Another significant risk of lay counseling, when unlicensed counselors are used, is negligence in selecting and using a counselor with little if any formal training. Churches can reduce this risk by adopting a number of risk management strategies. Consider the following:
(1) Counseling policy
Churches that use unlicensed lay counselors need to prepare a suitable brochure or statement clearly communicating to each counselee that the church considers counseling to be an essential aspect of its ministry, and that it is important for persons seeking counseling to recognize certain legal considerations that apply in the context of counseling. These may include many considerations, including the fact the counselee understands and agrees that counseling is provided on the basis of the following conditions:
- The counselors are engaged solely in spiritual counseling based on their understanding of the Bible, and they are not engaged in the practice of psychology, professional counseling, or psychotherapy.
- State law may require a counselor to report allegations of child abuse to civil authorities.
- Statements made in confidence to a pastor in the course of counseling ordinarily are “privileged,” meaning that neither the counselee nor the pastor can be compelled to disclose in a court of law any statements made in the course of the counseling. However, the presence of a third party during a counseling session may jeopardize the privilege, since the counseling may no longer be considered “confidential.” To illustrate, statements made in the course of pastoral counseling may not be privileged if a counselee brings a friend along to the counseling session.
- Any statements made in confidence in the course of counseling will be kept in strict confidence by the counselor. As noted above, the duty to maintain confidences may not apply in the context of child abuse. Further, the counselor may reserve the right to disclose confidential information in specified situations (such as threats of suicide, or an intent to harm another person).
(2) Avoid controversial therapies
Churches need to instruct counselors to avoid any controversial counseling techniques that have been associated in recent years with staggering levels of liability (such as age regression therapy or multiple personality disorders).
Counselors need to have a clear understanding of those cases that need to be referred to a professional counselor.
Tip. When referring counselees to a professional counselor, it is important to avoid endorsing the counselor. Simply inform the counselee that the counselor is state licensed (as a counselor, psychologist, or psychiatrist), and has satisfactorily served a number of other members of the congregation.

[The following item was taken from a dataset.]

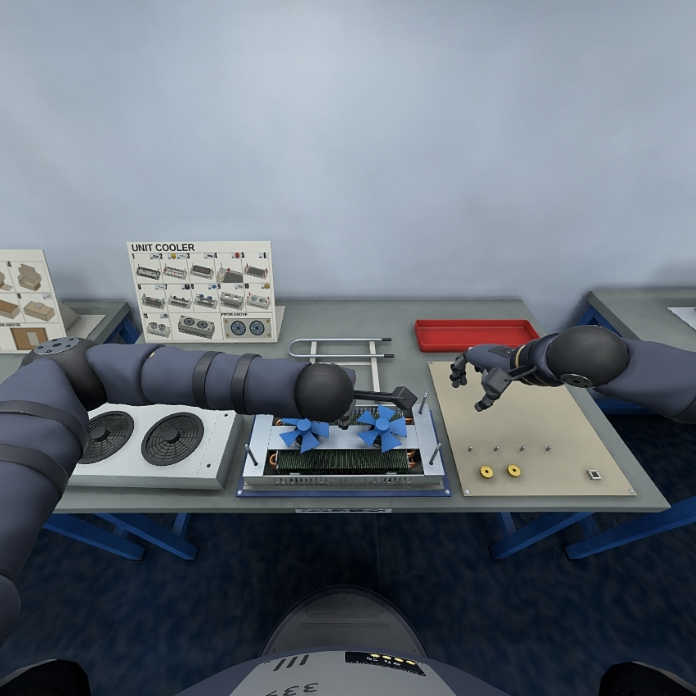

Does the counselor have counseling insurance? If so, what are the coverage amounts? What exclusions exist? These are questions that need to be addressed prior to the time the counselor begins counseling. Also check to see if the church’s liability insurance policy covers the counseling activities.
(5) Legal agreement
Consider executing a legal agreement with the counselor that expresses the conditions of the arrangement.
Have every counselee sign a form acknowledging that the counselor is not acting as an agent or representative of the church, and that the counselor is not acting under the control or supervision of the church.
(7) Use of the term counselor
It is unlawful in most states for unlicensed persons to use the terms counselor or counseling in connection with their services. Pastors who engage in counseling of church members in the course of performing their pastoral duties are exempted from this limitation, but lay counselors generally are not even though they are working in a church.
1. Doe v. Samaritan Counseling Center, 791 P.2d 344 (Alaska 1990).
2. Alpharetta First United Methodist Church v. Stewart, 473 S.E.2d 532 (Ga. App. 1996).
3. Bladen v. First Presbyterian Church, 857 P.2d 789 (Okla. 1993).